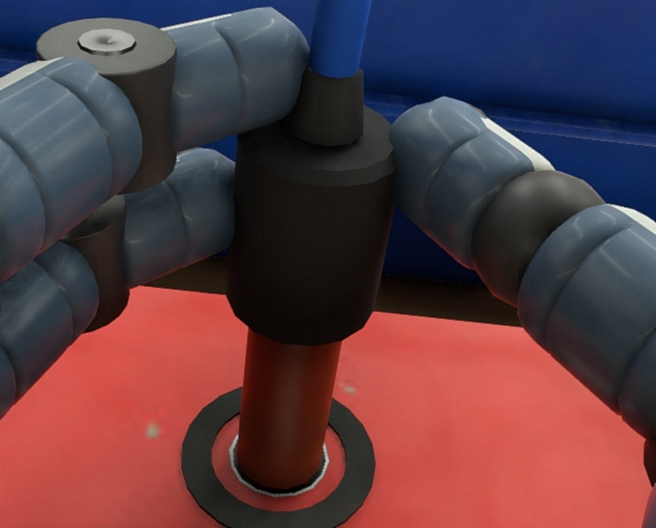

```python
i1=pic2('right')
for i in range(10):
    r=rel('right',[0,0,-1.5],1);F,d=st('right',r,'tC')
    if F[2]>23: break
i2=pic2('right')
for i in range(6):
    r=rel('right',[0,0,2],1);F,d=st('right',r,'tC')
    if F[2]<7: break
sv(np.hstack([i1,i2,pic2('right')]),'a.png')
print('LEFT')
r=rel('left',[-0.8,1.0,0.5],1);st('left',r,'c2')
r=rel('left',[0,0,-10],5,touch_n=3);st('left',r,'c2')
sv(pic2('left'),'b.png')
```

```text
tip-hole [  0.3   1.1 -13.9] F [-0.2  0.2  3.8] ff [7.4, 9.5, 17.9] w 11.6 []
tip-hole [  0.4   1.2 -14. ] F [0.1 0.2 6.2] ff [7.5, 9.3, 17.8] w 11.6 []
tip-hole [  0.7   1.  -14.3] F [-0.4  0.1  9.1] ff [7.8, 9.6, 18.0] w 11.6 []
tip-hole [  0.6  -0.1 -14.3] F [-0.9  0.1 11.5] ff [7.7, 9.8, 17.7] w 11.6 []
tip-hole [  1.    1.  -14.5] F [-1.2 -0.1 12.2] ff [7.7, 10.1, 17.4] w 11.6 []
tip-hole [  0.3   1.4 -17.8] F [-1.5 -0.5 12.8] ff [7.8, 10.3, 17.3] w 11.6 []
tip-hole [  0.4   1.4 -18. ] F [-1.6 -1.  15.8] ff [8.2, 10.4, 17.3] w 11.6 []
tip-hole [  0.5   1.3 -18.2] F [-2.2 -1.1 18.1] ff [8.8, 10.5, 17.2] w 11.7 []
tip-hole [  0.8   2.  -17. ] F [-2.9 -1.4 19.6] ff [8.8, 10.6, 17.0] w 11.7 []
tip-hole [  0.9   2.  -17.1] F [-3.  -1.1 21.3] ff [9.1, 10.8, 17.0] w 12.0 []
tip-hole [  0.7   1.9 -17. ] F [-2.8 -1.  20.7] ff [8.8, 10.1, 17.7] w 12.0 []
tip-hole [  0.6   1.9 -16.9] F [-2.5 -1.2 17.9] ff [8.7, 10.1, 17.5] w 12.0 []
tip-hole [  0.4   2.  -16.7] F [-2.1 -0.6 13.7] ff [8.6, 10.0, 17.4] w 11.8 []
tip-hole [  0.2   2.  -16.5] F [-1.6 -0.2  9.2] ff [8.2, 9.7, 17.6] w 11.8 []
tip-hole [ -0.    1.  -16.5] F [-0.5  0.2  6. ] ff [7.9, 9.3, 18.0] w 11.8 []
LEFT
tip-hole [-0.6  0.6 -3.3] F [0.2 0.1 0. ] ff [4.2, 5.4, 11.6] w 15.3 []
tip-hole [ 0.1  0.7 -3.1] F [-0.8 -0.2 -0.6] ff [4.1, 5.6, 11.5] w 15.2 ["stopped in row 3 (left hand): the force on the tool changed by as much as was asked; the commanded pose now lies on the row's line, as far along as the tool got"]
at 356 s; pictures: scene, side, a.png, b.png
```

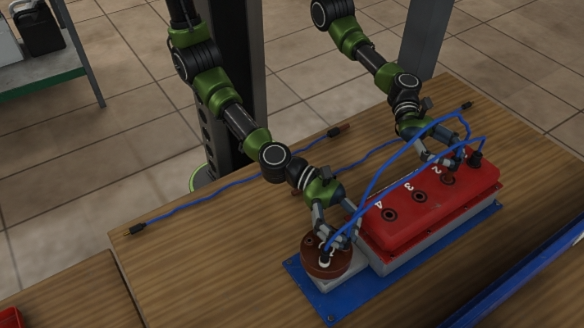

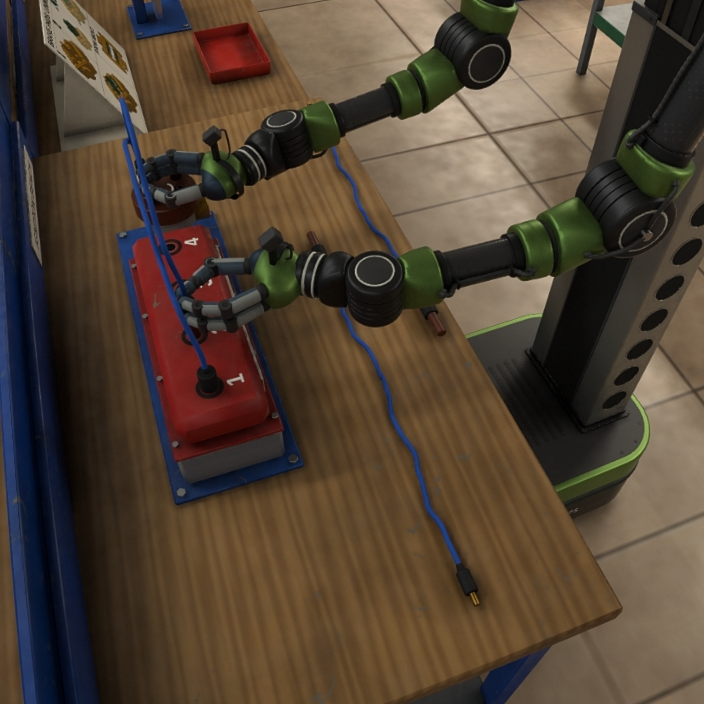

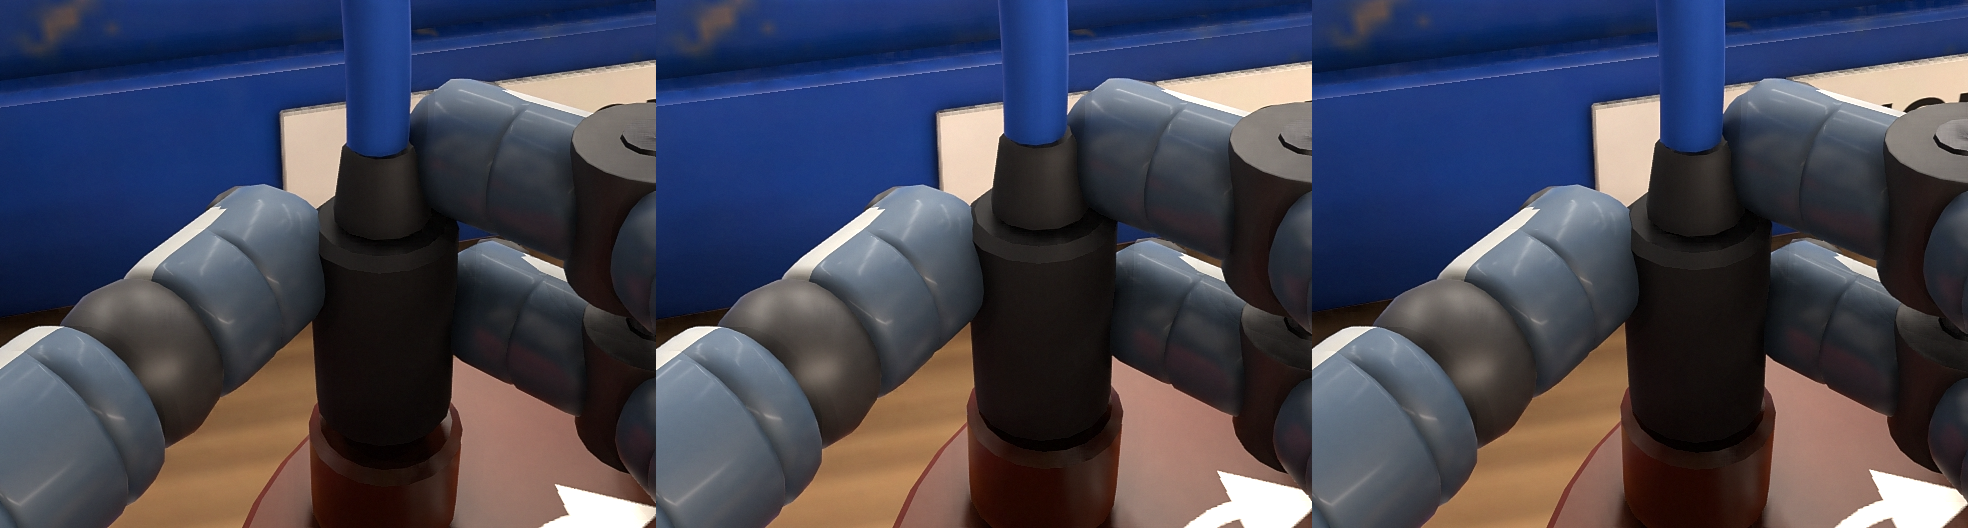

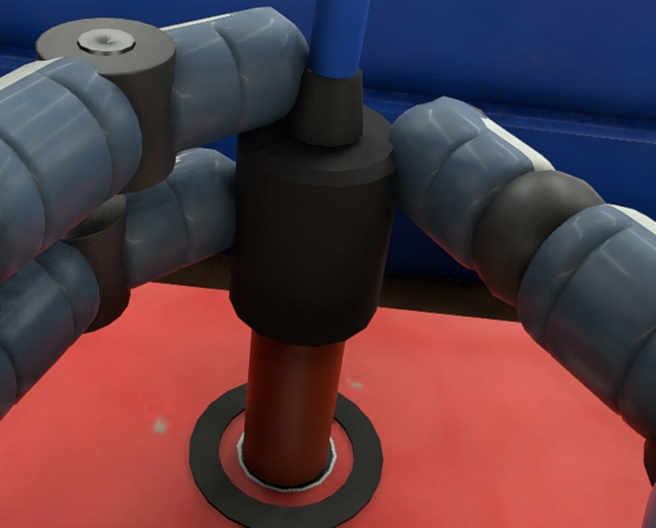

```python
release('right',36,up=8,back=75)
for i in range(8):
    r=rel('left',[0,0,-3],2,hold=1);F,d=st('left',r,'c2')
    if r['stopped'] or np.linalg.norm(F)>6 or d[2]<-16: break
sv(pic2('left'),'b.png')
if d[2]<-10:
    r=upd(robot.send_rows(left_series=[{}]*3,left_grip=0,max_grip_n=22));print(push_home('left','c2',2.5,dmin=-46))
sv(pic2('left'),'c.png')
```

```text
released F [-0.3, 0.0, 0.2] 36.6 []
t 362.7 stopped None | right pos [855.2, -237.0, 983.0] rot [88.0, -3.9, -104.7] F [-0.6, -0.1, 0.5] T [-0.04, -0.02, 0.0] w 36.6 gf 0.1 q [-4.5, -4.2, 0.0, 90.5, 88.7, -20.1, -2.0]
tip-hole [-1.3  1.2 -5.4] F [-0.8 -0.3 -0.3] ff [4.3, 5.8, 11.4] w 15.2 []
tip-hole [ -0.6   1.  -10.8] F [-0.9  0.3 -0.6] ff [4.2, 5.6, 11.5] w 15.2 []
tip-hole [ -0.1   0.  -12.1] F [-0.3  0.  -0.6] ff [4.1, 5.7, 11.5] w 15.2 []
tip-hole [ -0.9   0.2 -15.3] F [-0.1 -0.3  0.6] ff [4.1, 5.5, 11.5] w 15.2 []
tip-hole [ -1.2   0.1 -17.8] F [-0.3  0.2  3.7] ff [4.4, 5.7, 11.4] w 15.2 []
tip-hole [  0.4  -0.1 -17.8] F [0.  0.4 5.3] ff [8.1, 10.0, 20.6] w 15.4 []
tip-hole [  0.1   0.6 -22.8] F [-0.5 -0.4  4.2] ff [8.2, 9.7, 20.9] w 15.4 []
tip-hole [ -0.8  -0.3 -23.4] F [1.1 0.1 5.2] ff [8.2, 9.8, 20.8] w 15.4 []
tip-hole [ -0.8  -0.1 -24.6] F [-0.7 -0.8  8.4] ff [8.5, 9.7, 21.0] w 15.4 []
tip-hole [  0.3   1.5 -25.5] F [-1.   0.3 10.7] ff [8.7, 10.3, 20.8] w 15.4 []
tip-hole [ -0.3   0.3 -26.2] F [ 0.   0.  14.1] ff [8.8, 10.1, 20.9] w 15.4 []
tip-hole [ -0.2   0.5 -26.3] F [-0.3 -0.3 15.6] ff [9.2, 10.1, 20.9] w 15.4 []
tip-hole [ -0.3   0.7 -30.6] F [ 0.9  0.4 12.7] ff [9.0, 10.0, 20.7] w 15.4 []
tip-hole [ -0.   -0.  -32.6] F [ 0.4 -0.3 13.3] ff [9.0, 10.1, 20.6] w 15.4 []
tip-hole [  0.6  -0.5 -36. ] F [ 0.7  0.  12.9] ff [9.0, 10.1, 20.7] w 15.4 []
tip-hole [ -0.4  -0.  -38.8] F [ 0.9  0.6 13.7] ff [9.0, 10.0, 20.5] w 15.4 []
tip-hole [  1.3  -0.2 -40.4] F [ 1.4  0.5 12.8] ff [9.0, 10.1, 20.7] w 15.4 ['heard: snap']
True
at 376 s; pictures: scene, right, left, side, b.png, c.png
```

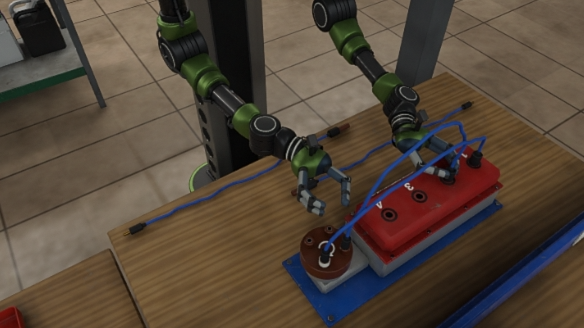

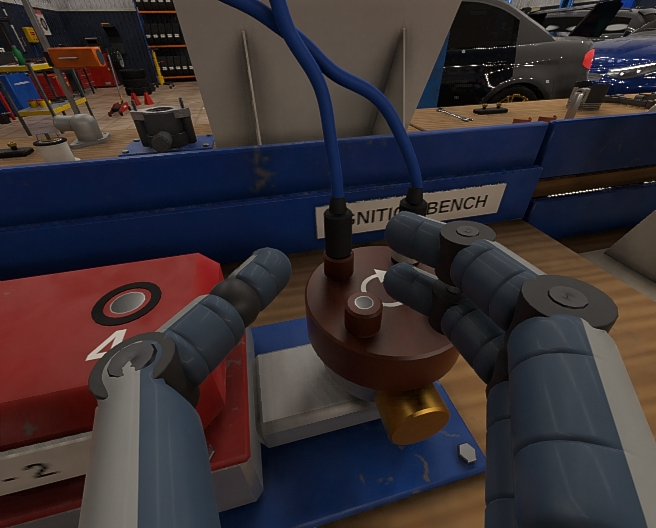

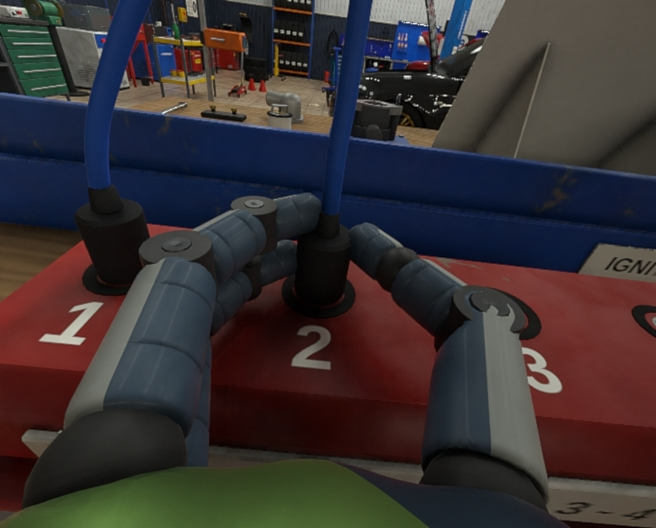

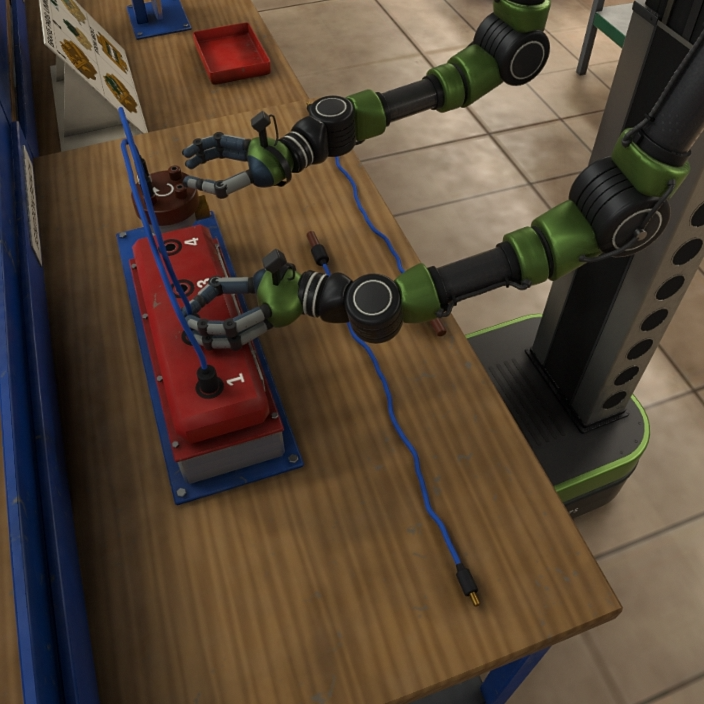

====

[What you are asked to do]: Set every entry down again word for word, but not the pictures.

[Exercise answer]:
```python
i1=pic2('right')
for i in range(10):
    r=rel('right',[0,0,-1.5],1);F,d=st('right',r,'tC')
    if F[2]>23: break
i2=pic2('right')
for i in range(6):
    r=rel('right',[0,0,2],1);F,d=st('right',r,'tC')
    if F[2]<7: break
sv(np.hstack([i1,i2,pic2('right')]),'a.png')
print('LEFT')
r=rel('left',[-0.8,1.0,0.5],1);st('left',r,'c2')
r=rel('left',[0,0,-10],5,touch_n=3);st('left',r,'c2')
sv(pic2('left'),'b.png')
```

```text
tip-hole [  0.3   1.1 -13.9] F [-0.2  0.2  3.8] ff [7.4, 9.5, 17.9] w 11.6 []
tip-hole [  0.4   1.2 -14. ] F [0.1 0.2 6.2] ff [7.5, 9.3, 17.8] w 11.6 []
tip-hole [  0.7   1.  -14.3] F [-0.4  0.1  9.1] ff [7.8, 9.6, 18.0] w 11.6 []
tip-hole [  0.6  -0.1 -14.3] F [-0.9  0.1 11.5] ff [7.7, 9.8, 17.7] w 11.6 []
tip-hole [  1.    1.  -14.5] F [-1.2 -0.1 12.2] ff [7.7, 10.1, 17.4] w 11.6 []
tip-hole [  0.3   1.4 -17.8] F [-1.5 -0.5 12.8] ff [7.8, 10.3, 17.3] w 11.6 []
tip-hole [  0.4   1.4 -18. ] F [-1.6 -1.  15.8] ff [8.2, 10.4, 17.3] w 11.6 []
tip-hole [  0.5   1.3 -18.2] F [-2.2 -1.1 18.1] ff [8.8, 10.5, 17.2] w 11.7 []
tip-hole [  0.8   2.  -17. ] F [-2.9 -1.4 19.6] ff [8.8, 10.6, 17.0] w 11.7 []
tip-hole [  0.9   2.  -17.1] F [-3.  -1.1 21.3] ff [9.1, 10.8, 17.0] w 12.0 []
tip-hole [  0.7   1.9 -17. ] F [-2.8 -1.  20.7] ff [8.8, 10.1, 17.7] w 12.0 []
tip-hole [  0.6   1.9 -16.9] F [-2.5 -1.2 17.9] ff [8.7, 10.1, 17.5] w 12.0 []
tip-hole [  0.4   2.  -16.7] F [-2.1 -0.6 13.7] ff [8.6, 10.0, 17.4] w 11.8 []
tip-hole [  0.2   2.  -16.5] F [-1.6 -0.2  9.2] ff [8.2, 9.7, 17.6] w 11.8 []
tip-hole [ -0.    1.  -16.5] F [-0.5  0.2  6. ] ff [7.9, 9.3, 18.0] w 11.8 []
LEFT
tip-hole [-0.6  0.6 -3.3] F [0.2 0.1 0. ] ff [4.2, 5.4, 11.6] w 15.3 []
tip-hole [ 0.1  0.7 -3.1] F [-0.8 -0.2 -0.6] ff [4.1, 5.6, 11.5] w 15.2 ["stopped in row 3 (left hand): the force on the tool changed by as much as was asked; the commanded pose now lies on the row's line, as far along as the tool got"]
at 356 s; pictures: scene, side, a.png, b.png
```





```python
release('right',36,up=8,back=75)
for i in range(8):
    r=rel('left',[0,0,-3],2,hold=1);F,d=st('left',r,'c2')
    if r['stopped'] or np.linalg.norm(F)>6 or d[2]<-16: break
sv(pic2('left'),'b.png')
if d[2]<-10:
    r=upd(robot.send_rows(left_series=[{}]*3,left_grip=0,max_grip_n=22));print(push_home('left','c2',2.5,dmin=-46))
sv(pic2('left'),'c.png')
```

```text
released F [-0.3, 0.0, 0.2] 36.6 []
t 362.7 stopped None | right pos [855.2, -237.0, 983.0] rot [88.0, -3.9, -104.7] F [-0.6, -0.1, 0.5] T [-0.04, -0.02, 0.0] w 36.6 gf 0.1 q [-4.5, -4.2, 0.0, 90.5, 88.7, -20.1, -2.0]
tip-hole [-1.3  1.2 -5.4] F [-0.8 -0.3 -0.3] ff [4.3, 5.8, 11.4] w 15.2 []
tip-hole [ -0.6   1.  -10.8] F [-0.9  0.3 -0.6] ff [4.2, 5.6, 11.5] w 15.2 []
tip-hole [ -0.1   0.  -12.1] F [-0.3  0.  -0.6] ff [4.1, 5.7, 11.5] w 15.2 []
tip-hole [ -0.9   0.2 -15.3] F [-0.1 -0.3  0.6] ff [4.1, 5.5, 11.5] w 15.2 []
tip-hole [ -1.2   0.1 -17.8] F [-0.3  0.2  3.7] ff [4.4, 5.7, 11.4] w 15.2 []
tip-hole [  0.4  -0.1 -17.8] F [0.  0.4 5.3] ff [8.1, 10.0, 20.6] w 15.4 []
tip-hole [  0.1   0.6 -22.8] F [-0.5 -0.4  4.2] ff [8.2, 9.7, 20.9] w 15.4 []
tip-hole [ -0.8  -0.3 -23.4] F [1.1 0.1 5.2] ff [8.2, 9.8, 20.8] w 15.4 []
tip-hole [ -0.8  -0.1 -24.6] F [-0.7 -0.8  8.4] ff [8.5, 9.7, 21.0] w 15.4 []
tip-hole [  0.3   1.5 -25.5] F [-1.   0.3 10.7] ff [8.7, 10.3, 20.8] w 15.4 []
tip-hole [ -0.3   0.3 -26.2] F [ 0.   0.  14.1] ff [8.8, 10.1, 20.9] w 15.4 []
tip-hole [ -0.2   0.5 -26.3] F [-0.3 -0.3 15.6] ff [9.2, 10.1, 20.9] w 15.4 []
tip-hole [ -0.3   0.7 -30.6] F [ 0.9  0.4 12.7] ff [9.0, 10.0, 20.7] w 15.4 []
tip-hole [ -0.   -0.  -32.6] F [ 0.4 -0.3 13.3] ff [9.0, 10.1, 20.6] w 15.4 []
tip-hole [  0.6  -0.5 -36. ] F [ 0.7  0.  12.9] ff [9.0, 10.1, 20.7] w 15.4 []
tip-hole [ -0.4  -0.  -38.8] F [ 0.9  0.6 13.7] ff [9.0, 10.0, 20.5] w 15.4 []
tip-hole [  1.3  -0.2 -40.4] F [ 1.4  0.5 12.8] ff [9.0, 10.1, 20.7] w 15.4 ['heard: snap']
True
at 376 s; pictures: scene, right, left, side, b.png, c.png
```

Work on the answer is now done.